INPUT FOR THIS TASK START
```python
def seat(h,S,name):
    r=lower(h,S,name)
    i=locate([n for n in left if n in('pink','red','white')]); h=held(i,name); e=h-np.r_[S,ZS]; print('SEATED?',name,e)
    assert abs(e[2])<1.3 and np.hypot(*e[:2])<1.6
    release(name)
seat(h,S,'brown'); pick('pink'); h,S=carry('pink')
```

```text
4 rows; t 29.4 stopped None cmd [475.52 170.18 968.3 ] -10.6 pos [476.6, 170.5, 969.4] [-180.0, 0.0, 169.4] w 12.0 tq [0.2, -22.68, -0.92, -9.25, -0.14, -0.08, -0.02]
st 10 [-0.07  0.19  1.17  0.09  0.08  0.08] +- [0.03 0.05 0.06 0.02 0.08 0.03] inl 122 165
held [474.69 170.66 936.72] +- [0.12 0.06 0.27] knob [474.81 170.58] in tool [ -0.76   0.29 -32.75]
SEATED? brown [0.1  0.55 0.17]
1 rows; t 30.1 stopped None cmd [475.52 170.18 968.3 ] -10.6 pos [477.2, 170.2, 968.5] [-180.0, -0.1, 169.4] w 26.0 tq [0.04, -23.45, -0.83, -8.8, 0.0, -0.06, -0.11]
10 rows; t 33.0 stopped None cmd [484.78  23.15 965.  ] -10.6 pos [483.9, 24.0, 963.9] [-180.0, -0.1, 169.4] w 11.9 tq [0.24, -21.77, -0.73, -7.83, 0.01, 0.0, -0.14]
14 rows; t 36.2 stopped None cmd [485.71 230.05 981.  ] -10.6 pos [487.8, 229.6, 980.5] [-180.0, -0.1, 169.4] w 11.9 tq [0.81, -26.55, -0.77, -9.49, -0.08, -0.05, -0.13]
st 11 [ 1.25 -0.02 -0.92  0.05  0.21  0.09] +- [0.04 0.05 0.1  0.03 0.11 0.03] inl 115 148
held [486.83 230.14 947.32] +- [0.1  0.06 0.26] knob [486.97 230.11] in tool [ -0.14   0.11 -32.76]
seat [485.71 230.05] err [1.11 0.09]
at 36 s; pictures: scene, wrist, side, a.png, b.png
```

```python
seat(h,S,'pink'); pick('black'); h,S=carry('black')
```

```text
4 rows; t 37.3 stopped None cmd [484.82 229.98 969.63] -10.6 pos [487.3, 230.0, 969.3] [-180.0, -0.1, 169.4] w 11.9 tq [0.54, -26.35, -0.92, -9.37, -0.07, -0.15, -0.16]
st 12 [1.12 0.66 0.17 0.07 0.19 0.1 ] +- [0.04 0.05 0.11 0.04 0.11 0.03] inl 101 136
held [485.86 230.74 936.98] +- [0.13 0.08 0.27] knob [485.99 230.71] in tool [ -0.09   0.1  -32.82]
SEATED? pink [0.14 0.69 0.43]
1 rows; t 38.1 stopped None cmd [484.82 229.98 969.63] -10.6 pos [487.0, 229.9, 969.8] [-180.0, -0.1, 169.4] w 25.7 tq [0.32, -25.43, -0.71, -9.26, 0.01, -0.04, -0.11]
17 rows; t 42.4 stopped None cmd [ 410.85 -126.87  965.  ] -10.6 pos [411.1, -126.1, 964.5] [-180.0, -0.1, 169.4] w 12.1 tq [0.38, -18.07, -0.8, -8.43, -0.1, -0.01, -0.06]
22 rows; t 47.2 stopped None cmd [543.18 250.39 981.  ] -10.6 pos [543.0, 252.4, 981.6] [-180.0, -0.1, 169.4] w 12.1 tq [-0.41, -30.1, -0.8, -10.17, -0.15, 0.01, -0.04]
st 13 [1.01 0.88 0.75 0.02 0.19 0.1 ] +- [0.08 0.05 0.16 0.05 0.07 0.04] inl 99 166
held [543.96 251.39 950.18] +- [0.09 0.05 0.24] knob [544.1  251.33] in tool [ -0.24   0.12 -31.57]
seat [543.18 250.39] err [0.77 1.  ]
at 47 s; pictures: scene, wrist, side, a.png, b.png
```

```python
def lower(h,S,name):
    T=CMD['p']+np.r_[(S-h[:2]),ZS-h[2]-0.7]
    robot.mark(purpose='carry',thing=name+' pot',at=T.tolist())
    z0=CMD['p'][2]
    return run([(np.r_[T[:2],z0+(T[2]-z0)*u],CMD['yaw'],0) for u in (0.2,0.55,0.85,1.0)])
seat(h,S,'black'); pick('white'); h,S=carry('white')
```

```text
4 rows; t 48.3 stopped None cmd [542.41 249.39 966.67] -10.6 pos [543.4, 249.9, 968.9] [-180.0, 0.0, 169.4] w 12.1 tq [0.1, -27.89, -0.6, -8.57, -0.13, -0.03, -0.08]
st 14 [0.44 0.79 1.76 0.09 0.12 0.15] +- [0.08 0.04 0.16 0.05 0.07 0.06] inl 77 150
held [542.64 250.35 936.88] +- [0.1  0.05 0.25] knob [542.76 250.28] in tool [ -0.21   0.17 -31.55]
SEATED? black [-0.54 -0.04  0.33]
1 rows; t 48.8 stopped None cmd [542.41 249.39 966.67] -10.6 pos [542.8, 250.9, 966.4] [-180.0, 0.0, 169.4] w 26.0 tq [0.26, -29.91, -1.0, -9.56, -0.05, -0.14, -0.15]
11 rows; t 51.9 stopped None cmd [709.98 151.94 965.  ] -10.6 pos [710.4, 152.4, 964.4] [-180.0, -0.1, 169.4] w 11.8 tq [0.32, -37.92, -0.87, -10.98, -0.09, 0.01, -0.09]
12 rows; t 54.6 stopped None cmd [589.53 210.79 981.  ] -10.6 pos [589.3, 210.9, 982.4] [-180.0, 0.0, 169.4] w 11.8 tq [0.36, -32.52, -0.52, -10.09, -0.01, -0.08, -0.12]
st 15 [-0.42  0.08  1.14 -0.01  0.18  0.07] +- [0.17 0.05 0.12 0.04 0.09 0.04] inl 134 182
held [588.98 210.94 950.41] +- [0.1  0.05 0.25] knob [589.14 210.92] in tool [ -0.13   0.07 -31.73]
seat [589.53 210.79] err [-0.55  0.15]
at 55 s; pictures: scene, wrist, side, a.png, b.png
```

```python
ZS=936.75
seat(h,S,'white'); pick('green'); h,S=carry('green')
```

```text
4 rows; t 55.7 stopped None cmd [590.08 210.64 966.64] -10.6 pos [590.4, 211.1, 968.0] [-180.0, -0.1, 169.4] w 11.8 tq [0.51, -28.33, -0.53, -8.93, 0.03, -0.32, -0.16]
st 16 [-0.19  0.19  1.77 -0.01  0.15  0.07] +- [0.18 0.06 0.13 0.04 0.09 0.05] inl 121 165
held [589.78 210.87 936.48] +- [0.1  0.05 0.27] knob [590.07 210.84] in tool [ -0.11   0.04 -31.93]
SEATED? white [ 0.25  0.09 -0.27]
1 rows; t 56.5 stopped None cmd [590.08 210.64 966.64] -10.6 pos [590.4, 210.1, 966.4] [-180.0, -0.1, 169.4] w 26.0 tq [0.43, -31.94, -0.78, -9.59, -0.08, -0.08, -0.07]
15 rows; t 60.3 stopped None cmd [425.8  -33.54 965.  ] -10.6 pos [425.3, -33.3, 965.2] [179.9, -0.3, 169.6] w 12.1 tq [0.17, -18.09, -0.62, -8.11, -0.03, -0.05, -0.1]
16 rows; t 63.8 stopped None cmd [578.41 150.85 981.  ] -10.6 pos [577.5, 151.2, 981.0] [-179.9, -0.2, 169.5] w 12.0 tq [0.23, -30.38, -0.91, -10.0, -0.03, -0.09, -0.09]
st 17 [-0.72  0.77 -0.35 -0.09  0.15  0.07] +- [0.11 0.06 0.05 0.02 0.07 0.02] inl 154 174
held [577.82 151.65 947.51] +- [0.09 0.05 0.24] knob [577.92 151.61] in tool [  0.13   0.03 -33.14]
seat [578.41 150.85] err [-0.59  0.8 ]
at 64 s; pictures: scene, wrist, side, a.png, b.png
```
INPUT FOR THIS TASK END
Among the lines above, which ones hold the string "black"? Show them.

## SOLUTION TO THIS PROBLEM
seat(h,S,'pink'); pick('black'); h,S=carry('black')
seat(h,S,'black'); pick('white'); h,S=carry('white')
SEATED? black [-0.54 -0.04  0.33]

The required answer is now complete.